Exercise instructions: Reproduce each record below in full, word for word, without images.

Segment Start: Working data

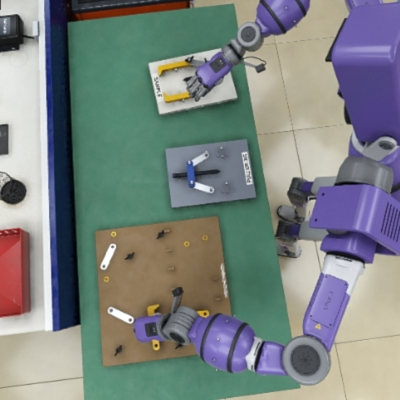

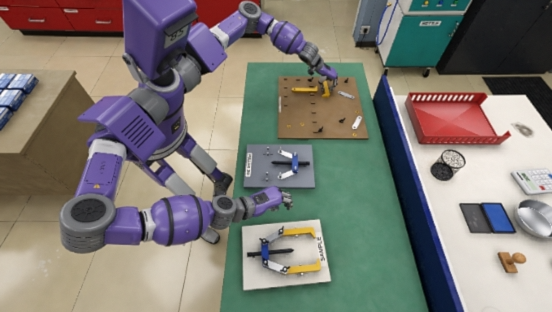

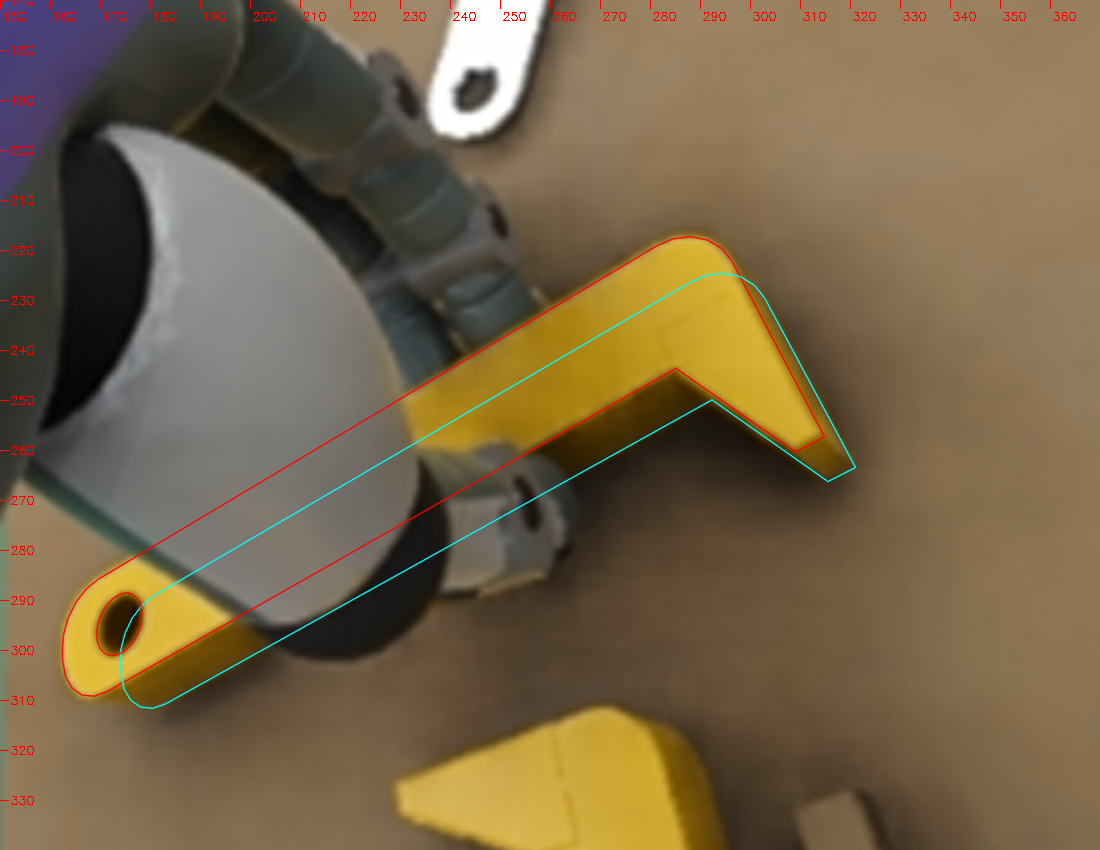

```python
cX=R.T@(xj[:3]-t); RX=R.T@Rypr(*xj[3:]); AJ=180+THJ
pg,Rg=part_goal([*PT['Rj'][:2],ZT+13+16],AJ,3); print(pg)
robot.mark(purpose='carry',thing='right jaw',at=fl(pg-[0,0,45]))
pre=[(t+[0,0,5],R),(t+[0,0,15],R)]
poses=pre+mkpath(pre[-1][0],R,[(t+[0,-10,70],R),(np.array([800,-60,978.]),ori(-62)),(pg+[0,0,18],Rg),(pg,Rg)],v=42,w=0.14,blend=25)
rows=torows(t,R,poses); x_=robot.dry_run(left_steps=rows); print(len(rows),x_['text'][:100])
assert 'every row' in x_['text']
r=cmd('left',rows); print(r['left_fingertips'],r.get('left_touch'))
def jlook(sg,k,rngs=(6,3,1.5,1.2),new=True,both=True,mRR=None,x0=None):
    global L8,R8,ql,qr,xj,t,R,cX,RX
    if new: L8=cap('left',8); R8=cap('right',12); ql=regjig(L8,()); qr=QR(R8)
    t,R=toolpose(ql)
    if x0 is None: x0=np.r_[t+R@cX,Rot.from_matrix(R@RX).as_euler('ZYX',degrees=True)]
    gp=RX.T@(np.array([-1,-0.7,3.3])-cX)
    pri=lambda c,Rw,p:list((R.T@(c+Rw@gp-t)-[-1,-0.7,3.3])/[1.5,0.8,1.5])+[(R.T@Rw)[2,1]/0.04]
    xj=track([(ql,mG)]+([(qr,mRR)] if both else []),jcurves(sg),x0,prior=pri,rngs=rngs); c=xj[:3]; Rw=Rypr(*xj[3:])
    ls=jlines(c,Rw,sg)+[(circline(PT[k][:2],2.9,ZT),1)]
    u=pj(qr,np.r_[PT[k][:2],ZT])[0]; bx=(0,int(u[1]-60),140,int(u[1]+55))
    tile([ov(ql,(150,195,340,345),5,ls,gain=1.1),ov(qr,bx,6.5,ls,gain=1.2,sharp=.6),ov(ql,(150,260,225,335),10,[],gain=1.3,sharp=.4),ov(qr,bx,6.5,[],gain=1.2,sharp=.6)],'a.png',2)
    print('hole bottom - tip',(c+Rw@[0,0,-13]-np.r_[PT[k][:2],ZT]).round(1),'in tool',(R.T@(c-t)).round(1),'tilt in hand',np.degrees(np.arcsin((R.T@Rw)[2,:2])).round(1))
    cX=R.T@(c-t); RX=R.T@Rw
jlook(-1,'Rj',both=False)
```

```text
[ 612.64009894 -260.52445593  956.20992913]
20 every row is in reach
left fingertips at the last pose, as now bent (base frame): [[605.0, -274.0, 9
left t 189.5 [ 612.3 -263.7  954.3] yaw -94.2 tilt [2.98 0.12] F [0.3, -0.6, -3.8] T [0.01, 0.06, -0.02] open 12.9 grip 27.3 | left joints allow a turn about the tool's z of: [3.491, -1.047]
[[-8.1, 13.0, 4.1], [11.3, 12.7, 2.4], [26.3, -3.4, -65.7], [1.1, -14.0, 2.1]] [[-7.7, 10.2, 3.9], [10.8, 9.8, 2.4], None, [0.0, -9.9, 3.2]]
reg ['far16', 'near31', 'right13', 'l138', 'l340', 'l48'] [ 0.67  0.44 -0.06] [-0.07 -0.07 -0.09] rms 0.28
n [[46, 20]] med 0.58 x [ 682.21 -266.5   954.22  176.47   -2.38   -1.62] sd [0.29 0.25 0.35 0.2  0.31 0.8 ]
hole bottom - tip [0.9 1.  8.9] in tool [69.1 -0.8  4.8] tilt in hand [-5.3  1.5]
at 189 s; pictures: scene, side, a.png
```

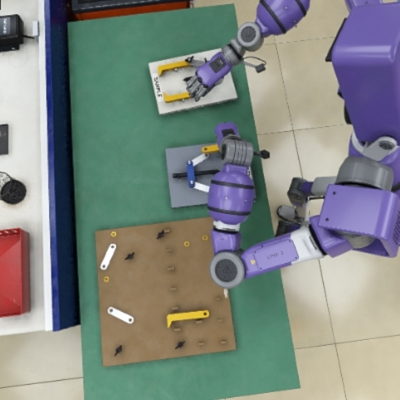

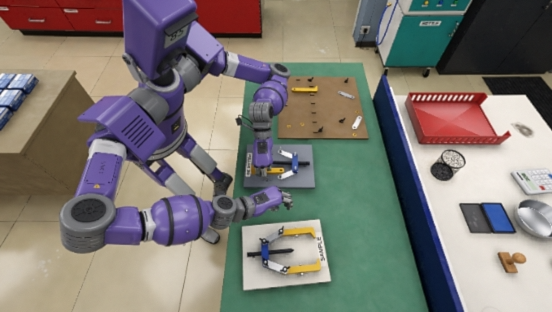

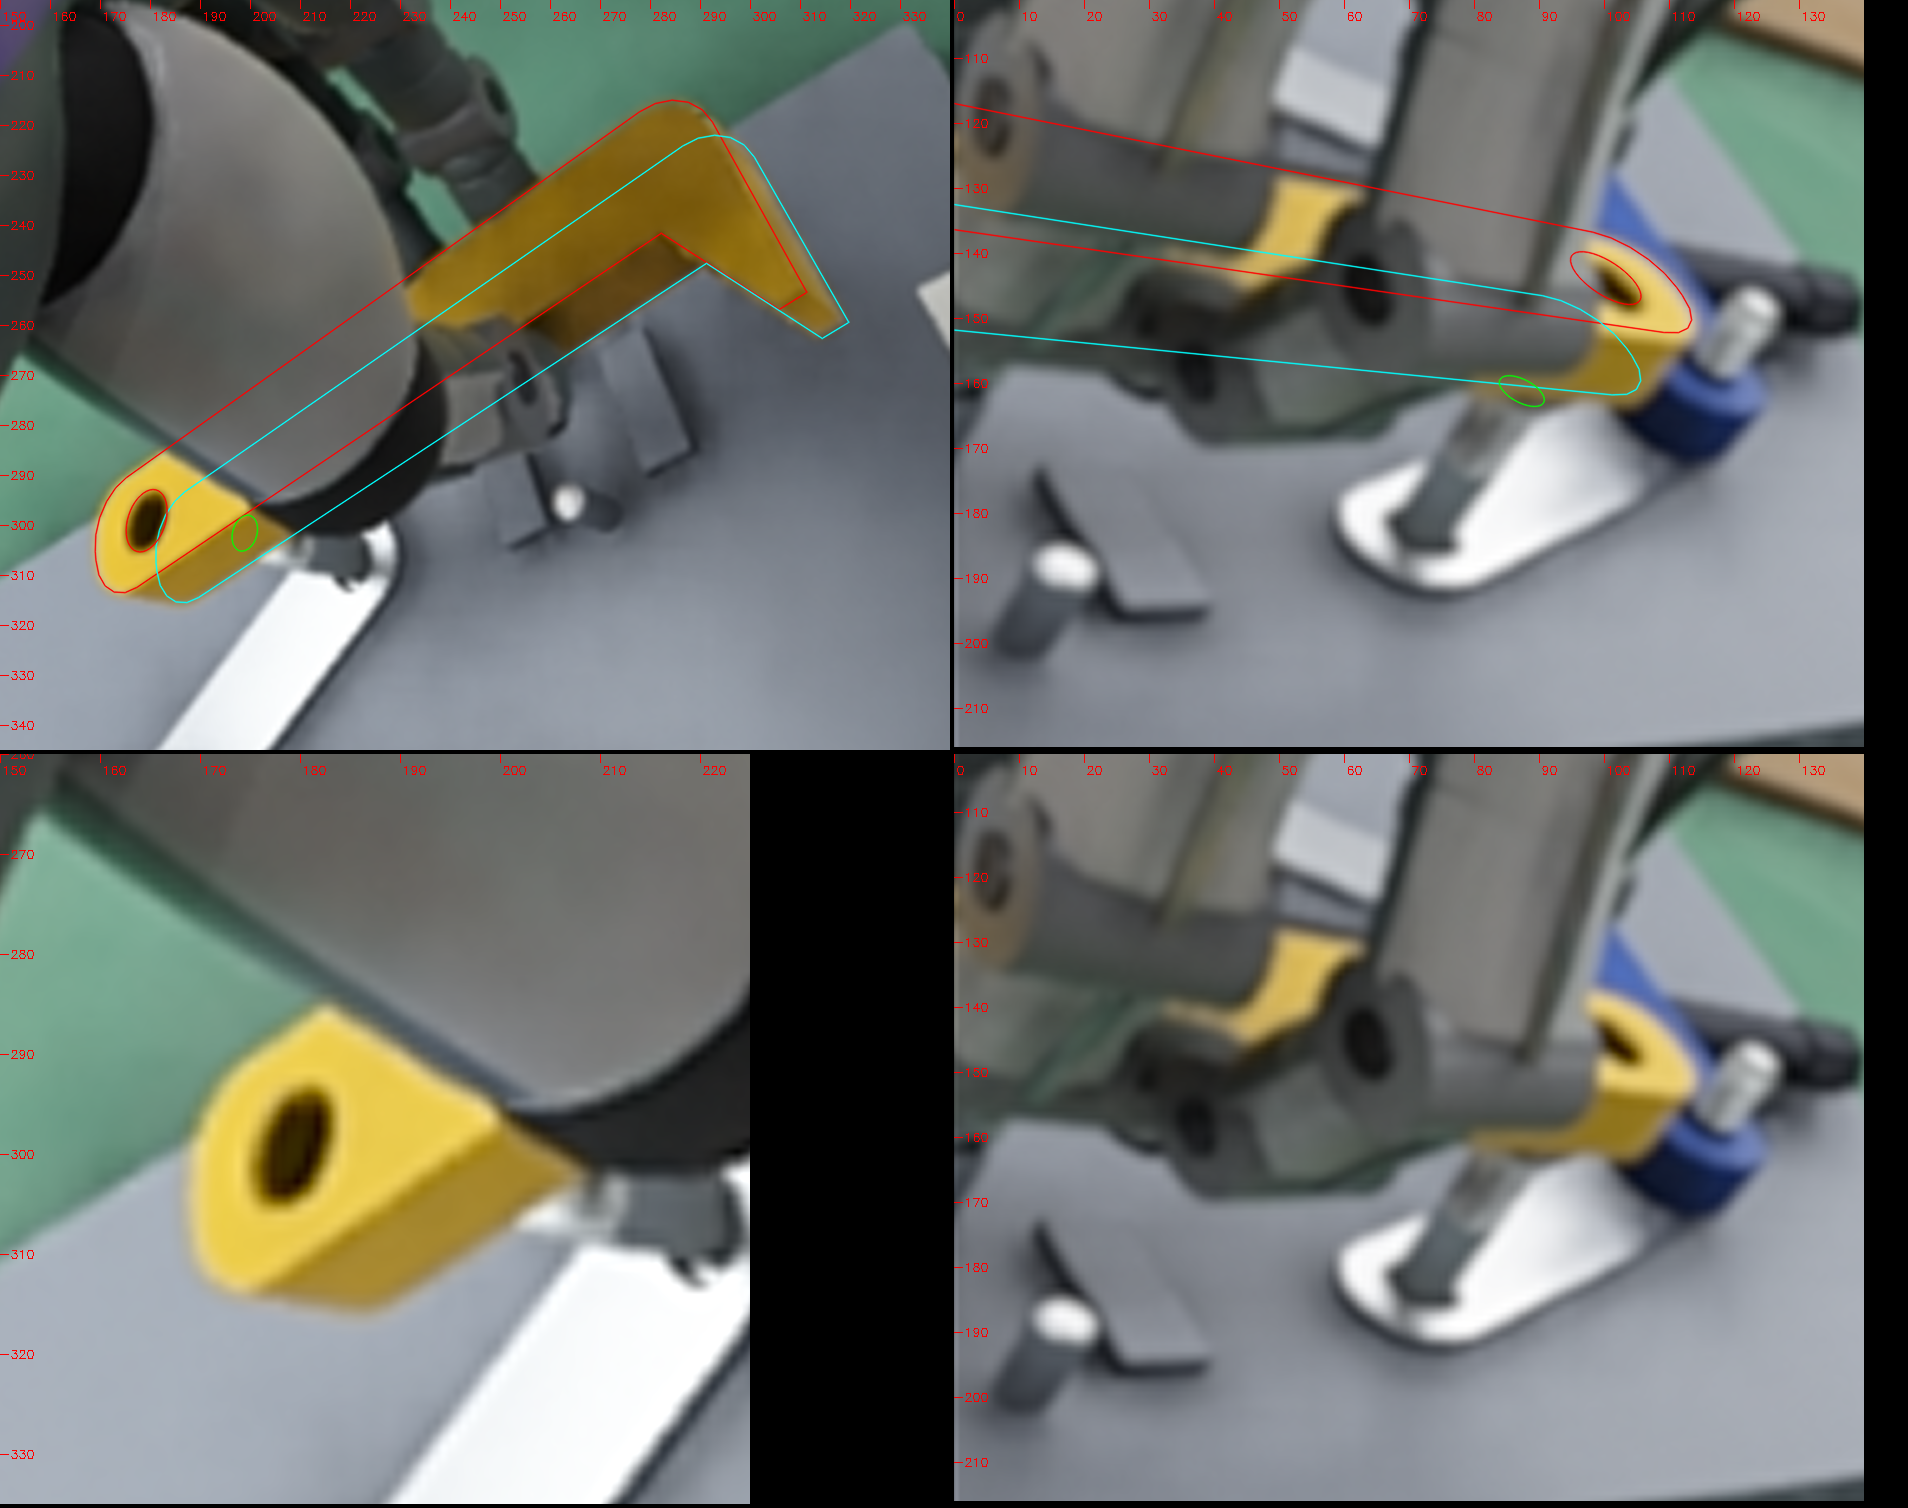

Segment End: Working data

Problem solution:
```python
cX=R.T@(xj[:3]-t); RX=R.T@Rypr(*xj[3:]); AJ=180+THJ
pg,Rg=part_goal([*PT['Rj'][:2],ZT+13+16],AJ,3); print(pg)
robot.mark(purpose='carry',thing='right jaw',at=fl(pg-[0,0,45]))
pre=[(t+[0,0,5],R),(t+[0,0,15],R)]
poses=pre+mkpath(pre[-1][0],R,[(t+[0,-10,70],R),(np.array([800,-60,978.]),ori(-62)),(pg+[0,0,18],Rg),(pg,Rg)],v=42,w=0.14,blend=25)
rows=torows(t,R,poses); x_=robot.dry_run(left_steps=rows); print(len(rows),x_['text'][:100])
assert 'every row' in x_['text']
r=cmd('left',rows); print(r['left_fingertips'],r.get('left_touch'))
def jlook(sg,k,rngs=(6,3,1.5,1.2),new=True,both=True,mRR=None,x0=None):
    global L8,R8,ql,qr,xj,t,R,cX,RX
    if new: L8=cap('left',8); R8=cap('right',12); ql=regjig(L8,()); qr=QR(R8)
    t,R=toolpose(ql)
    if x0 is None: x0=np.r_[t+R@cX,Rot.from_matrix(R@RX).as_euler('ZYX',degrees=True)]
    gp=RX.T@(np.array([-1,-0.7,3.3])-cX)
    pri=lambda c,Rw,p:list((R.T@(c+Rw@gp-t)-[-1,-0.7,3.3])/[1.5,0.8,1.5])+[(R.T@Rw)[2,1]/0.04]
    xj=track([(ql,mG)]+([(qr,mRR)] if both else []),jcurves(sg),x0,prior=pri,rngs=rngs); c=xj[:3]; Rw=Rypr(*xj[3:])
    ls=jlines(c,Rw,sg)+[(circline(PT[k][:2],2.9,ZT),1)]
    u=pj(qr,np.r_[PT[k][:2],ZT])[0]; bx=(0,int(u[1]-60),140,int(u[1]+55))
    tile([ov(ql,(150,195,340,345),5,ls,gain=1.1),ov(qr,bx,6.5,ls,gain=1.2,sharp=.6),ov(ql,(150,260,225,335),10,[],gain=1.3,sharp=.4),ov(qr,bx,6.5,[],gain=1.2,sharp=.6)],'a.png',2)
    print('hole bottom - tip',(c+Rw@[0,0,-13]-np.r_[PT[k][:2],ZT]).round(1),'in tool',(R.T@(c-t)).round(1),'tilt in hand',np.degrees(np.arcsin((R.T@Rw)[2,:2])).round(1))
    cX=R.T@(c-t); RX=R.T@Rw
jlook(-1,'Rj',both=False)
```

```text
[ 612.64009894 -260.52445593  956.20992913]
20 every row is in reach
left fingertips at the last pose, as now bent (base frame): [[605.0, -274.0, 9
left t 189.5 [ 612.3 -263.7  954.3] yaw -94.2 tilt [2.98 0.12] F [0.3, -0.6, -3.8] T [0.01, 0.06, -0.02] open 12.9 grip 27.3 | left joints allow a turn about the tool's z of: [3.491, -1.047]
[[-8.1, 13.0, 4.1], [11.3, 12.7, 2.4], [26.3, -3.4, -65.7], [1.1, -14.0, 2.1]] [[-7.7, 10.2, 3.9], [10.8, 9.8, 2.4], None, [0.0, -9.9, 3.2]]
reg ['far16', 'near31', 'right13', 'l138', 'l340', 'l48'] [ 0.67  0.44 -0.06] [-0.07 -0.07 -0.09] rms 0.28
n [[46, 20]] med 0.58 x [ 682.21 -266.5   954.22  176.47   -2.38   -1.62] sd [0.29 0.25 0.35 0.2  0.31 0.8 ]
hole bottom - tip [0.9 1.  8.9] in tool [69.1 -0.8  4.8] tilt in hand [-5.3  1.5]
at 189 s; pictures: scene, side, a.png
```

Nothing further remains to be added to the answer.